As shown in FIG. 8B, white patches where no ink is on the paper surface occur in the vicinity of regions where dots overlap one another, and such white patches periodically and repeatedly occur in the horizontal direction that is the scanning direction. Such repeated occurrence of white patches in the horizontal direction is visually recognized as horizontal streaks or uneven density. It has been found from experiments that such differences in the intervals between dots in rasters and differences in the intervals of dots between rasters cause slight changes in the ink coating condition on the paper surface. In particular, when the landing positions of ink dots are shifted, superfine white patches where no ink coating is provided very often occur continuously on the paper surface in the horizontal direction as the scanning direction, and such continuous white patches cause degradation of image quality such as horizontal streaks or unevenness between bands. Therefore, the following is a detailed description of a method for optimally setting the block drive timings for each scan in multi-pass printing, while focusing on very slight changes in the ink coating condition on the paper surface. Embodiments of the present invention aim to reduce white patches in rasters by setting at least different block drive timings for multiple nozzles used for printing of the same raster. A detailed description is thus given of an example where drive timings are set in the case where at least the number of passes is less than or equal to the number of blocks.

First Embodiment

A printhead to be used is configured as described in FIG. 1 such that the number of nozzles is 640 and the number of blocks, if all of the nozzles are driven, is 20. In other words, the block division frequency Nb is 20. The number of passes Np is 4, that is, a 4-pass printing mode is used as in the conventional example. Accordingly, the feed amount Nf is 160. In this case, the number of passes Np (=4) is a submultiple of the block division frequency Nb (=20), and the feed amount Nf (=160) is a multiple of the block division frequency.

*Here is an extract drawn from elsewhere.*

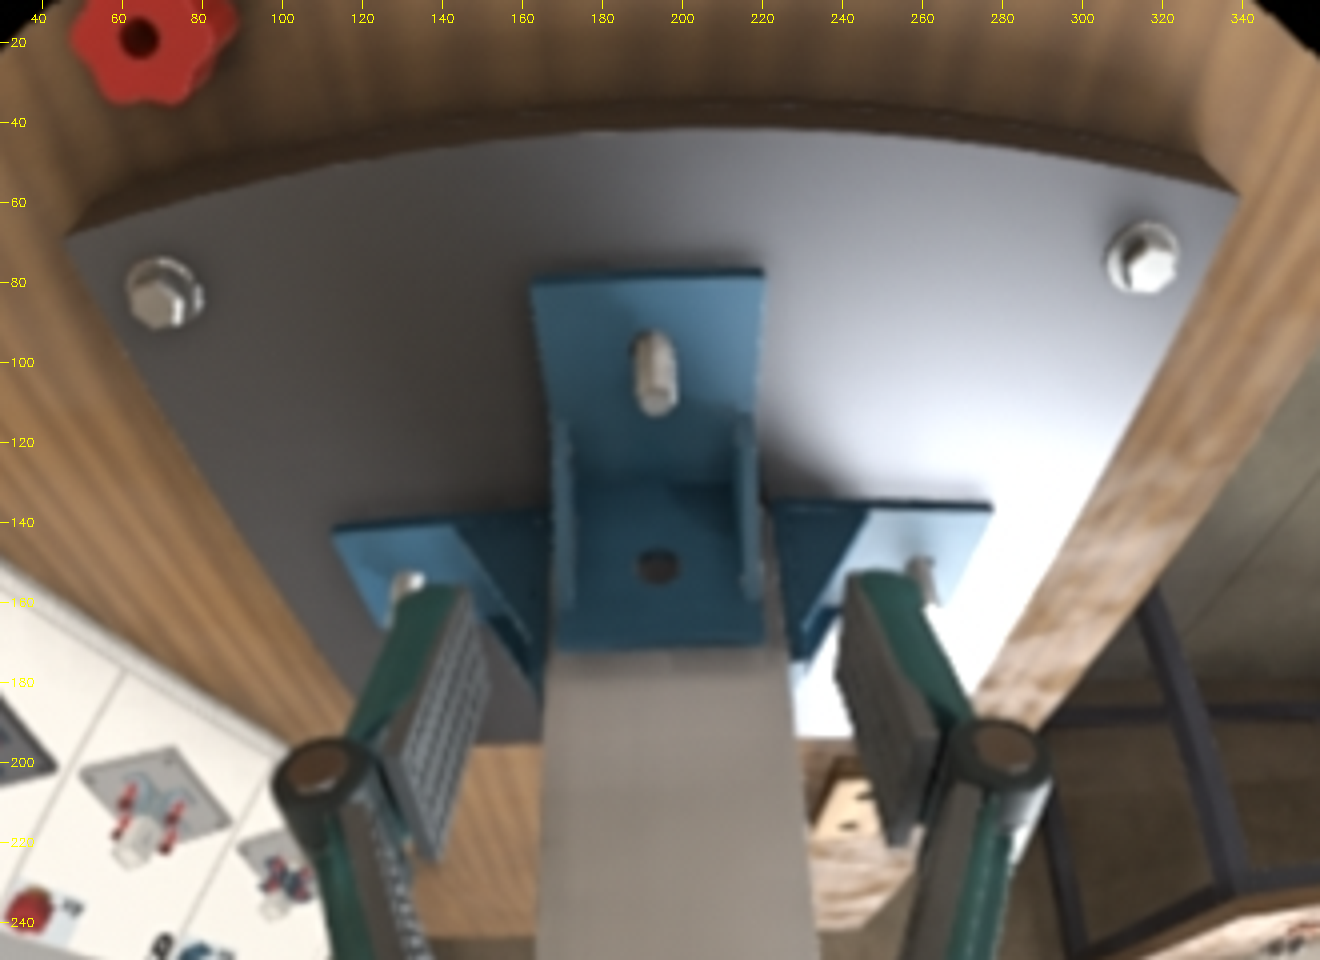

As in the conventional example, multi-pass printing is also performed on a region A of the print medium in first to fourth scans using first to fourth nozzle groups of the printhead. In this case, four nozzles including nozzle 480, nozzle 320, nozzle 160, and nozzle 0 are used for printing of the first raster of the region A, namely, raster 0. All of these four nozzles belong to block 0. This is because the block division frequency Nb (=20) is divisible by the number of passes (=4), and the feed amount Nf (=160) is divisible by the block division frequency. Similarly, four nozzles including nozzle 481, nozzle 321, nozzle 161, and nozzle 1 are used for raster 1, and all of the four nozzles belong to block 1. FIG. 10 shows combinations of nozzle blocks used for the first 20 rasters of the region A. For all of the other rasters, nozzles belonging to the same block are combined.

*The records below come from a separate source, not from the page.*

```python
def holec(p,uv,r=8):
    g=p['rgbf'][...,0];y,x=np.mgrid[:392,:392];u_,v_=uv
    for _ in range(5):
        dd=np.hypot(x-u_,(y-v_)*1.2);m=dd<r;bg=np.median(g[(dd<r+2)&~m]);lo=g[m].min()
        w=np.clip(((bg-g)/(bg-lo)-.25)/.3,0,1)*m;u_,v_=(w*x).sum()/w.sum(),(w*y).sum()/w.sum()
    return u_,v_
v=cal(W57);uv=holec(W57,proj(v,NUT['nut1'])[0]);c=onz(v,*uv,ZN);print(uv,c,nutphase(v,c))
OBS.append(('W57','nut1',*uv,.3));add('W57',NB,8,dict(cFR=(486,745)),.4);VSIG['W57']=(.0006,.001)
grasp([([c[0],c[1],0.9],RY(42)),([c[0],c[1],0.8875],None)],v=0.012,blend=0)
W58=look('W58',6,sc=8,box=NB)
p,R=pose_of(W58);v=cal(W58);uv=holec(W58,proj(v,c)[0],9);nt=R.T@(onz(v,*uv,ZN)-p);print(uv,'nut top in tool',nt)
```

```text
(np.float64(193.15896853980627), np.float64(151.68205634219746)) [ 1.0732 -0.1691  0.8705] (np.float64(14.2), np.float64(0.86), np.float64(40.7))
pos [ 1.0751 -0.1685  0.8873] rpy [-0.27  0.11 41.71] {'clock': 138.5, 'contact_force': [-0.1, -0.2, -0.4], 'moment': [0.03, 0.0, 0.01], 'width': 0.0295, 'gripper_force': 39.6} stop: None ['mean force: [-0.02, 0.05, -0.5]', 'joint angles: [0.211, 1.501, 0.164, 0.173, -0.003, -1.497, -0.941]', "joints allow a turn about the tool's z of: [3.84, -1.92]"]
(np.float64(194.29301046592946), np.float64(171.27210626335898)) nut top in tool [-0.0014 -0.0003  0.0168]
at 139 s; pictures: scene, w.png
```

Next is a description of a method for setting the block drive timings Bt for such four nozzles used for printing of the same raster performed in four scans. In the present embodiment, different block drive timings Bt are set for each scan. In this case, the block drive timings are set such that, when four block drive timings Bt used for four scans are sorted in ascending order of timings, the timing interval between any two of the block drive timings are equal. Specifically, the block drive timings are set to give a maximum timing interval. Here, assuming that the timing intervals between any two block drive timings Bt are block timing intervals BL, the block drive timings BL are set to be maximum and equal to each other.

Specifically, the block drive timings Bt are set so that the block timing intervals BL set for the four scans become 5 that is the value obtained by dividing the block division frequency Nb (=20) by the number of passes (=4). Using printing of rasters 0 and 1 as an example, in the case of raster 0, Bt0 is set for the first scan, Bt5 is set for the second scan, Bt10 is set for the third scan, and Bt15 is set for the fourth scan. For printing of raster 1, Bt1 is set for the first scan, Bt6 is set for the second scan, Bt11 is set for the third scan, and Bt16 is set for the fourth scan.

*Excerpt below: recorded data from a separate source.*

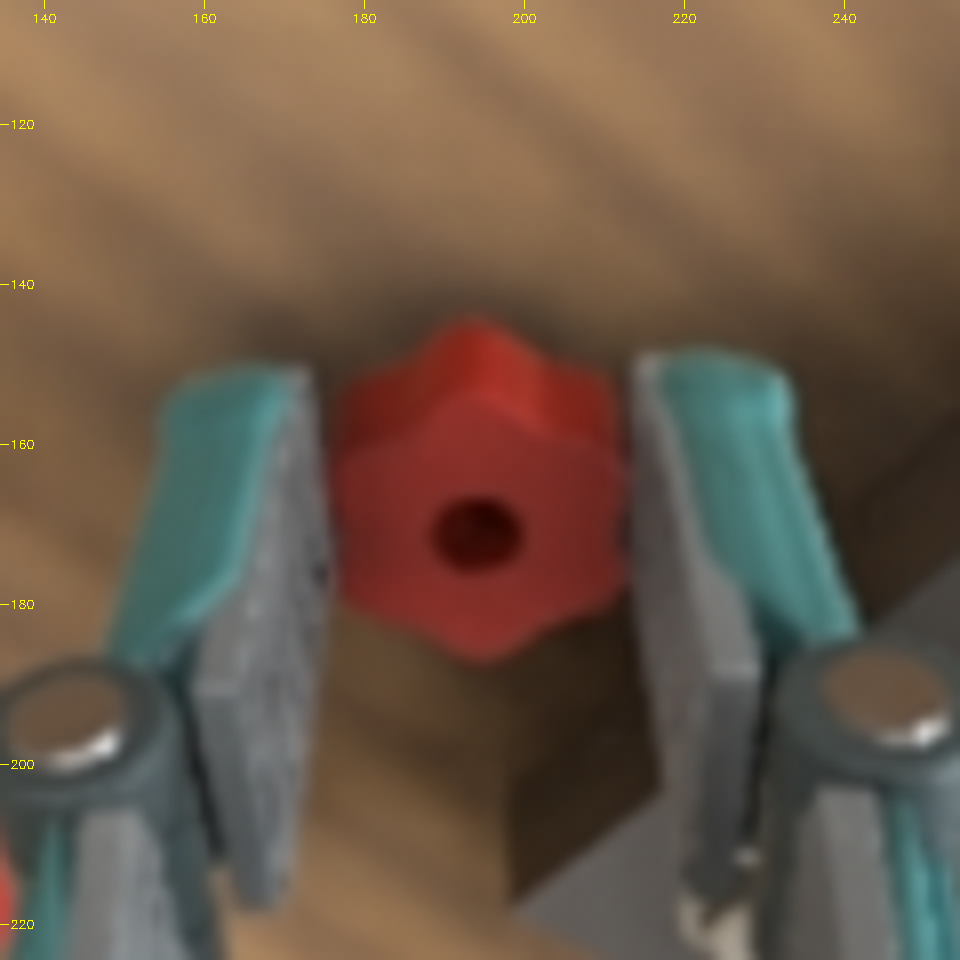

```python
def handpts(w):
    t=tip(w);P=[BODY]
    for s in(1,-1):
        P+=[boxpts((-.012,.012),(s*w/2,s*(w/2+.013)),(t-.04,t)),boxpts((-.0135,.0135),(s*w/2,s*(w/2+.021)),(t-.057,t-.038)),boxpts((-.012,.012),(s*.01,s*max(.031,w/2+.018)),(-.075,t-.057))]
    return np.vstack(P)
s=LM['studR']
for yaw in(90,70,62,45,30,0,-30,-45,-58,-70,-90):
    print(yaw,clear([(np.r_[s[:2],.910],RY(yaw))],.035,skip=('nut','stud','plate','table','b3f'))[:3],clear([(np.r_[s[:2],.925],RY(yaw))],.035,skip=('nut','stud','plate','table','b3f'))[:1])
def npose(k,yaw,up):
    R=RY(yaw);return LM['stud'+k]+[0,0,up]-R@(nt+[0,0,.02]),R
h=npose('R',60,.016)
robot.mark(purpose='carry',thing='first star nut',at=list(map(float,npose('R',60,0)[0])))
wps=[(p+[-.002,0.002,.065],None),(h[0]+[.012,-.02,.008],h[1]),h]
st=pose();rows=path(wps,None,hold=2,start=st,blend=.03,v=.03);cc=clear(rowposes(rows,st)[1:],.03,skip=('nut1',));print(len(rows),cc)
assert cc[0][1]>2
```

FIG. 11B is a diagram schematically showing a state in which printed dots are placed on a given pixel of raster 0 in all of the four scans. Normally, printed dots are not placed on the same pixel in all of the four scans, but a description is given of such a case with reference to the drawing in order to facilitate the description. As can be seen from FIG. 11B, printed dots are formed while being shifted in the direction of the raster, so such dot placement is less likely to cause white patches in the horizontal direction. Similarly, for all of the other rasters, settings are made so as to satisfy the above-described intervals. FIG. 11A shows combinations of the block drive timings Bt set for four scans performed on each raster, and FIG. 11B shows how printed dots are formed on the paper surface in the case where printing is performed in accordance with the settings of FIG. 11A. As can be seen from FIG. 11B, overlaps of printed dots are reduced and there are no white patches where ink is not present or no horizontal lines on the paper surface.

The sequence of the block drive timings Bt is not particularly limited, as long as four combinations used for the four scans satisfy the aforementioned block timing intervals BL. For example, in the case of the aforementioned raster 0, the combination may be such that Bt0 is set for the first scan, Bt10 is set for the second scan, Bt5 is set for the third scan, and Bt15 is set for the fourth scan, or that Bt5 is set for the first scan, Bt15 is set for the second scan, Bt0 is set for the third scan, and Bt10 is set for the fourth scan. Furthermore, the sequence of combinations of the block drive timings Bt used for respective rasters is not particularly limited, as long as these combinations satisfy the aforementioned block timing intervals BL. For example, the setting of FIG. 11A may be such that rasters 1 and 5 are interchanged, and rasters 2 and 10 are interchanged. That is, it is possible to use optimum combinations.

Now a generalized method for setting the block drive timings Bt according to the present embodiment will be described. In the case where the block division frequency Nb is divisible by the number of passes Np, if the block drive timings Bt used for Np scans are sorted in ascending order of timings, the timing interval BL determined by any two of the block drive timings Bt is derived from Equation (1) below.

Timing Interval BL=Division Frequency Nb/Number of Passes Np (where BL is a positive integer) (1)

Specifically, as can be seen from FIGS. 9A and 9B and FIGS. 11A and 11B, the division frequency Nb is a maximum width in the direction of a raster with respect to multiple positions at which a single printed dot can be printed in accordance with drive timing control, and the block timing interval BL is equivalent to a length obtained by dividing the maximum width by the number of passes (the number of scans).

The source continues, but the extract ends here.